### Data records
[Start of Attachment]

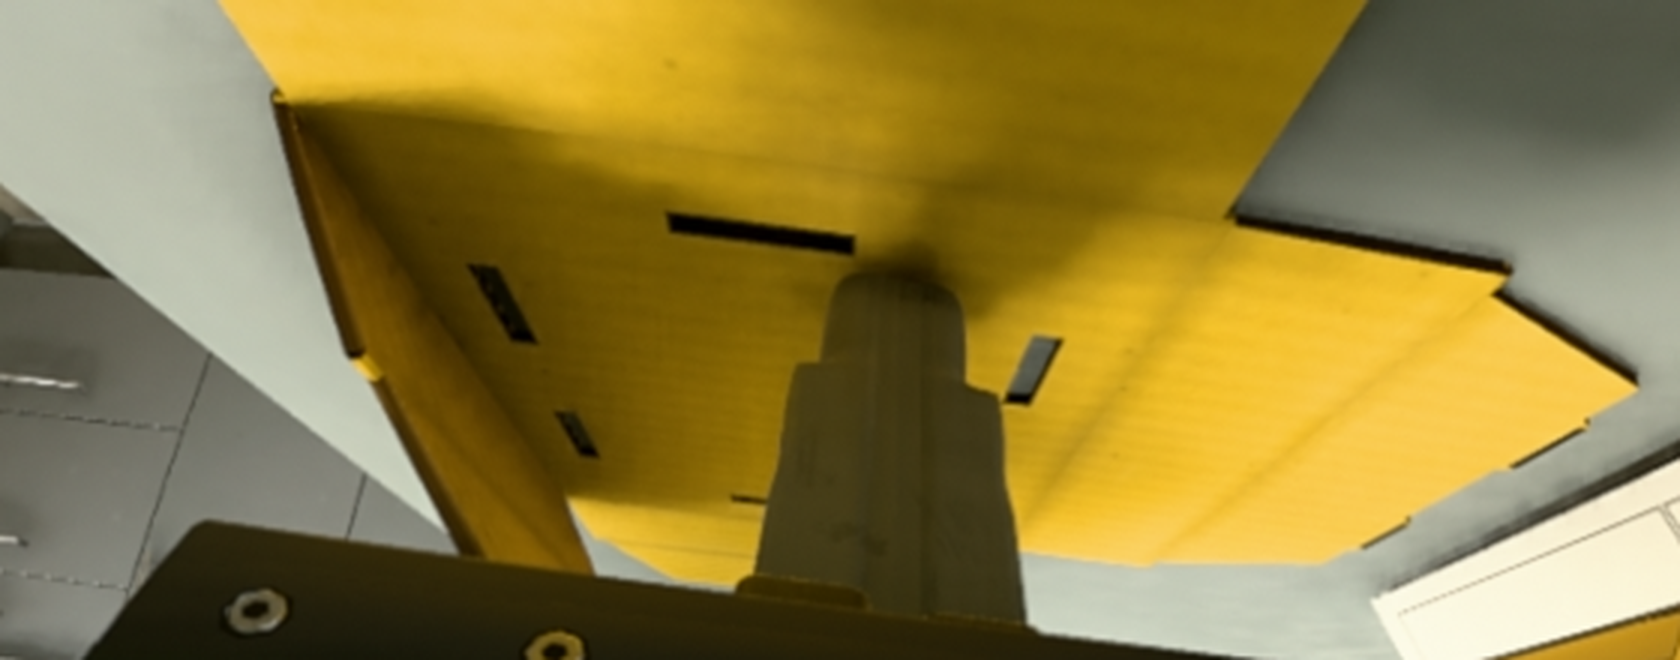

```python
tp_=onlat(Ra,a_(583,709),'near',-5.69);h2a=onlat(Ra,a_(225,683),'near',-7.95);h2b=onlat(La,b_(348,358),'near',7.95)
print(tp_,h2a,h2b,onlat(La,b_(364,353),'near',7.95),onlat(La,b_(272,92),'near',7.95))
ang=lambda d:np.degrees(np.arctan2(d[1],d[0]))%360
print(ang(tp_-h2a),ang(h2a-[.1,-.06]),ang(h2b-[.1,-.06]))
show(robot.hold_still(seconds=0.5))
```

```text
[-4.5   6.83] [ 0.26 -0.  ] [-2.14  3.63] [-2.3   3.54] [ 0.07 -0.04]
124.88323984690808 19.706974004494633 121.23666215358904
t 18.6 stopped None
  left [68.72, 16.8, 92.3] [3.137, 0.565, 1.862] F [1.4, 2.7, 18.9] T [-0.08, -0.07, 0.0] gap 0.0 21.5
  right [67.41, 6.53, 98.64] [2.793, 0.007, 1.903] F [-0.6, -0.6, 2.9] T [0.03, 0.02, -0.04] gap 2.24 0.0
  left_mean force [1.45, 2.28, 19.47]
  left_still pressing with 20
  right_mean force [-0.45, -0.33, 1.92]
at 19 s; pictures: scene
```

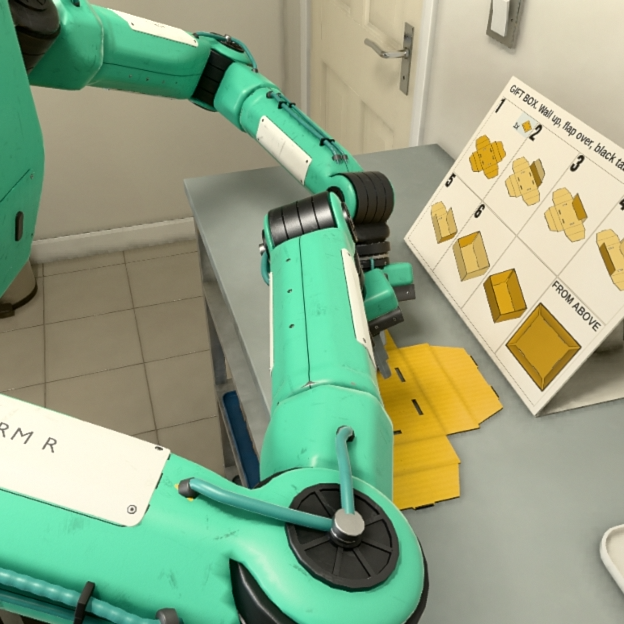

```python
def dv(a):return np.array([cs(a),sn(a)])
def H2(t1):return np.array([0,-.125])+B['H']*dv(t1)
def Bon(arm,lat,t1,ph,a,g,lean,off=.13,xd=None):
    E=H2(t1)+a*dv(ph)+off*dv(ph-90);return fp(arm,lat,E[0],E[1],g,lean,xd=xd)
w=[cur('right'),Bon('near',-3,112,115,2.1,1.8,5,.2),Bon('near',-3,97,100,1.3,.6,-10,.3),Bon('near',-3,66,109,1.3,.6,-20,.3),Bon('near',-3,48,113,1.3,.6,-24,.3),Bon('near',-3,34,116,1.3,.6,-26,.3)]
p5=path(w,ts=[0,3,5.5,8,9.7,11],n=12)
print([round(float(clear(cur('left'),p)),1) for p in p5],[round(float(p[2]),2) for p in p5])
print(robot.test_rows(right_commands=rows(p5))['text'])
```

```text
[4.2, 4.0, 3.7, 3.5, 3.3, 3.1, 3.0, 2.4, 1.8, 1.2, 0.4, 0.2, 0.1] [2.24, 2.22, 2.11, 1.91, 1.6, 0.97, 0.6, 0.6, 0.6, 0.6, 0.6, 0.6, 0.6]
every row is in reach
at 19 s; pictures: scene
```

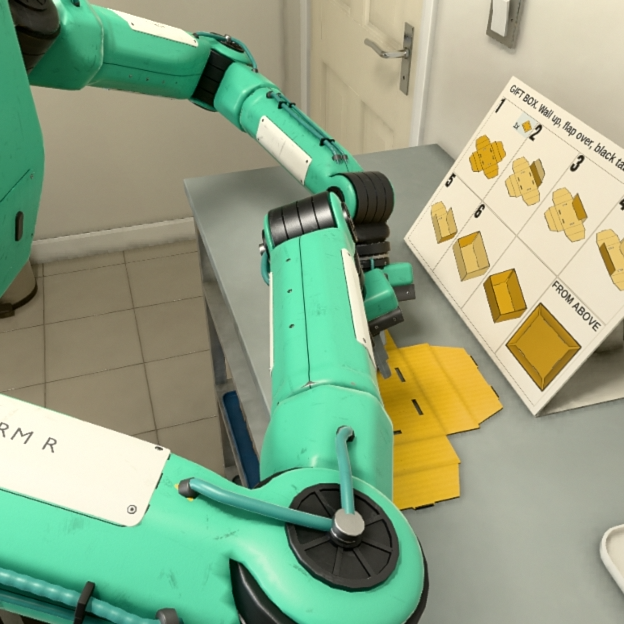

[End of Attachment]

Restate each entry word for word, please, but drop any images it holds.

```python
tp_=onlat(Ra,a_(583,709),'near',-5.69);h2a=onlat(Ra,a_(225,683),'near',-7.95);h2b=onlat(La,b_(348,358),'near',7.95)
print(tp_,h2a,h2b,onlat(La,b_(364,353),'near',7.95),onlat(La,b_(272,92),'near',7.95))
ang=lambda d:np.degrees(np.arctan2(d[1],d[0]))%360
print(ang(tp_-h2a),ang(h2a-[.1,-.06]),ang(h2b-[.1,-.06]))
show(robot.hold_still(seconds=0.5))
```

```text
[-4.5   6.83] [ 0.26 -0.  ] [-2.14  3.63] [-2.3   3.54] [ 0.07 -0.04]
124.88323984690808 19.706974004494633 121.23666215358904
t 18.6 stopped None
  left [68.72, 16.8, 92.3] [3.137, 0.565, 1.862] F [1.4, 2.7, 18.9] T [-0.08, -0.07, 0.0] gap 0.0 21.5
  right [67.41, 6.53, 98.64] [2.793, 0.007, 1.903] F [-0.6, -0.6, 2.9] T [0.03, 0.02, -0.04] gap 2.24 0.0
  left_mean force [1.45, 2.28, 19.47]
  left_still pressing with 20
  right_mean force [-0.45, -0.33, 1.92]
at 19 s; pictures: scene
```


```python
def dv(a):return np.array([cs(a),sn(a)])
def H2(t1):return np.array([0,-.125])+B['H']*dv(t1)
def Bon(arm,lat,t1,ph,a,g,lean,off=.13,xd=None):
    E=H2(t1)+a*dv(ph)+off*dv(ph-90);return fp(arm,lat,E[0],E[1],g,lean,xd=xd)
w=[cur('right'),Bon('near',-3,112,115,2.1,1.8,5,.2),Bon('near',-3,97,100,1.3,.6,-10,.3),Bon('near',-3,66,109,1.3,.6,-20,.3),Bon('near',-3,48,113,1.3,.6,-24,.3),Bon('near',-3,34,116,1.3,.6,-26,.3)]
p5=path(w,ts=[0,3,5.5,8,9.7,11],n=12)
print([round(float(clear(cur('left'),p)),1) for p in p5],[round(float(p[2]),2) for p in p5])
print(robot.test_rows(right_commands=rows(p5))['text'])
```

```text
[4.2, 4.0, 3.7, 3.5, 3.3, 3.1, 3.0, 2.4, 1.8, 1.2, 0.4, 0.2, 0.1] [2.24, 2.22, 2.11, 1.91, 1.6, 0.97, 0.6, 0.6, 0.6, 0.6, 0.6, 0.6, 0.6]
every row is in reach
at 19 s; pictures: scene
```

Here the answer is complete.